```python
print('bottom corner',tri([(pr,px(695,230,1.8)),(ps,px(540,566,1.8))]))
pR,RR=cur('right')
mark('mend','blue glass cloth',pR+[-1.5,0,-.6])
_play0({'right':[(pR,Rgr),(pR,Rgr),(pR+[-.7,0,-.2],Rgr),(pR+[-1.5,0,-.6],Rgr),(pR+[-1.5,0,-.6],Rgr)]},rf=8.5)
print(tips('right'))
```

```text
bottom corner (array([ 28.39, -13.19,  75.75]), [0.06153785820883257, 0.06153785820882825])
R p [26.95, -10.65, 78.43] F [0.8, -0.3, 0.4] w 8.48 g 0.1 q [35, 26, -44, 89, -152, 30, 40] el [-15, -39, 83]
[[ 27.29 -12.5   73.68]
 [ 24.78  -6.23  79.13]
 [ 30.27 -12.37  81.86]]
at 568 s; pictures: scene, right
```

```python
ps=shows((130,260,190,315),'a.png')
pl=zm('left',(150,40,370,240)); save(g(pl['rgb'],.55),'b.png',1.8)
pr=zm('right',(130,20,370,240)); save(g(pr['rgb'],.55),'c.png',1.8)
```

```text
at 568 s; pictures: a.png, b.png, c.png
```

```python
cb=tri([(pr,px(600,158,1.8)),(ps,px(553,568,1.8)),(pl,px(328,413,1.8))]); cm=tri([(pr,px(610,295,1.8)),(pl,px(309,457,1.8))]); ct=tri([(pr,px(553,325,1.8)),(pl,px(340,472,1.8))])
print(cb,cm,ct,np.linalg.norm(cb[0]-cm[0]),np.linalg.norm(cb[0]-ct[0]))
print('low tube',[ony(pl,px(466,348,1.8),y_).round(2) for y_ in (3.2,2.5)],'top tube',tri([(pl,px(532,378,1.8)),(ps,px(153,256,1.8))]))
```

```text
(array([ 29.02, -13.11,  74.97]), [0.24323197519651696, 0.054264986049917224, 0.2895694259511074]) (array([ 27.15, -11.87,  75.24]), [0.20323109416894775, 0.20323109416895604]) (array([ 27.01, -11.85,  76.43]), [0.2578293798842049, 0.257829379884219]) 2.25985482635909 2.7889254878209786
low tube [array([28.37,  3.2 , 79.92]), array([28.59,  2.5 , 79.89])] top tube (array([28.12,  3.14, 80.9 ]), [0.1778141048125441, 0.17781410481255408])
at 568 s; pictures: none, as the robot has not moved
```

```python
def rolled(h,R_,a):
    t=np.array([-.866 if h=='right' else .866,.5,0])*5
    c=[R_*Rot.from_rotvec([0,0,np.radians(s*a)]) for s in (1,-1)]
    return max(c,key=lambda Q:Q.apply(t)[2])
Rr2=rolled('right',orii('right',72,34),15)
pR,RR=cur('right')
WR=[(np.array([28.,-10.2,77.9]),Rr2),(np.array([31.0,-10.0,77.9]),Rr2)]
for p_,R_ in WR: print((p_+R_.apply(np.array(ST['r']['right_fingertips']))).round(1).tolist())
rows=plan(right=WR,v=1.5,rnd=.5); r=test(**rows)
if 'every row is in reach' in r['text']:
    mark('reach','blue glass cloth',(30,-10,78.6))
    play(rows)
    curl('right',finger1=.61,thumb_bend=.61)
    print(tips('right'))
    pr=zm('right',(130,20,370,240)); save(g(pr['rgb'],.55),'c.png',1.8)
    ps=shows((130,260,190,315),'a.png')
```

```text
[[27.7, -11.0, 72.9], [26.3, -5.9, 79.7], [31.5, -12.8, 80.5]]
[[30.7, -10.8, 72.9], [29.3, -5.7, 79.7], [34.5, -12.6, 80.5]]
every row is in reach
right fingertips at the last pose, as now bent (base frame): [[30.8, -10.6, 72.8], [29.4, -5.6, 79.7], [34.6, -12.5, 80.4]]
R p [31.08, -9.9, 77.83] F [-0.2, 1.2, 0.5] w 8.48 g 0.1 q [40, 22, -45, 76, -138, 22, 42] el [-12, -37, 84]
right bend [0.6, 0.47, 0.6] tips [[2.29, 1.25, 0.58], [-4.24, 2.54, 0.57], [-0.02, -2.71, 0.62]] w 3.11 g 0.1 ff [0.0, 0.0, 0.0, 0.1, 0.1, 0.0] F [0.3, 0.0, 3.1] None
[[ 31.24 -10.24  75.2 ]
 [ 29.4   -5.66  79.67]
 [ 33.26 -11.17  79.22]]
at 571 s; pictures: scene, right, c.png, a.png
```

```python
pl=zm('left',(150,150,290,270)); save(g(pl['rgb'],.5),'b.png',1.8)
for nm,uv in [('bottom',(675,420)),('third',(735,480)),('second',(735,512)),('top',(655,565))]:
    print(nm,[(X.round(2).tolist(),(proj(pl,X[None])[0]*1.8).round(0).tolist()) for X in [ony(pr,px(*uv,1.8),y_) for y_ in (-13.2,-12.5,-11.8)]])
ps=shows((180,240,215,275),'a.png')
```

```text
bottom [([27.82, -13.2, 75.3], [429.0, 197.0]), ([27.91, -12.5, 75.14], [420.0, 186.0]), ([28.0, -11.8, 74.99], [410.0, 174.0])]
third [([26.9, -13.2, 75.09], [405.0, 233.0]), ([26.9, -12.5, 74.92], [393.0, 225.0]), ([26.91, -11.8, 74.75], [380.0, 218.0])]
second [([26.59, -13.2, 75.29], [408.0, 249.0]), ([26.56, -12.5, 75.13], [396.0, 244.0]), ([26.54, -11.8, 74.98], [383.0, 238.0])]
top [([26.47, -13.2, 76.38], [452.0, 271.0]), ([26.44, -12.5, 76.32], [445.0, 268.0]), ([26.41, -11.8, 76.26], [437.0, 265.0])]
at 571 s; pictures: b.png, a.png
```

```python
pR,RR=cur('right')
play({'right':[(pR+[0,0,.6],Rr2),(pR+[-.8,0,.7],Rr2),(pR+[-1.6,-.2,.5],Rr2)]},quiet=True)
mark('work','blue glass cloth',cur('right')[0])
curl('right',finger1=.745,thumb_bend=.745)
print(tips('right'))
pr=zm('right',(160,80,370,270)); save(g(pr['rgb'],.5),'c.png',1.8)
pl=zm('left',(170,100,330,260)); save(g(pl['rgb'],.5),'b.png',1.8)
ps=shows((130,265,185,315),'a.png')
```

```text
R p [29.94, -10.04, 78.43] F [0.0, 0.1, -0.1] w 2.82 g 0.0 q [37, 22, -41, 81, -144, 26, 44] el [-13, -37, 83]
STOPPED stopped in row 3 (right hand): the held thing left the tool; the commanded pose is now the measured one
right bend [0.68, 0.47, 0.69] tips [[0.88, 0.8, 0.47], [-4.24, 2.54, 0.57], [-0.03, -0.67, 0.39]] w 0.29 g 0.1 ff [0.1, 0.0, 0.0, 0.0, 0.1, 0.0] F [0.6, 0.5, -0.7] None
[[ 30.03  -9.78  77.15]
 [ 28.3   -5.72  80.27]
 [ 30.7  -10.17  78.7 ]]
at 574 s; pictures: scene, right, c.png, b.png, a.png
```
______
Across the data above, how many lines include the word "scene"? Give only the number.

3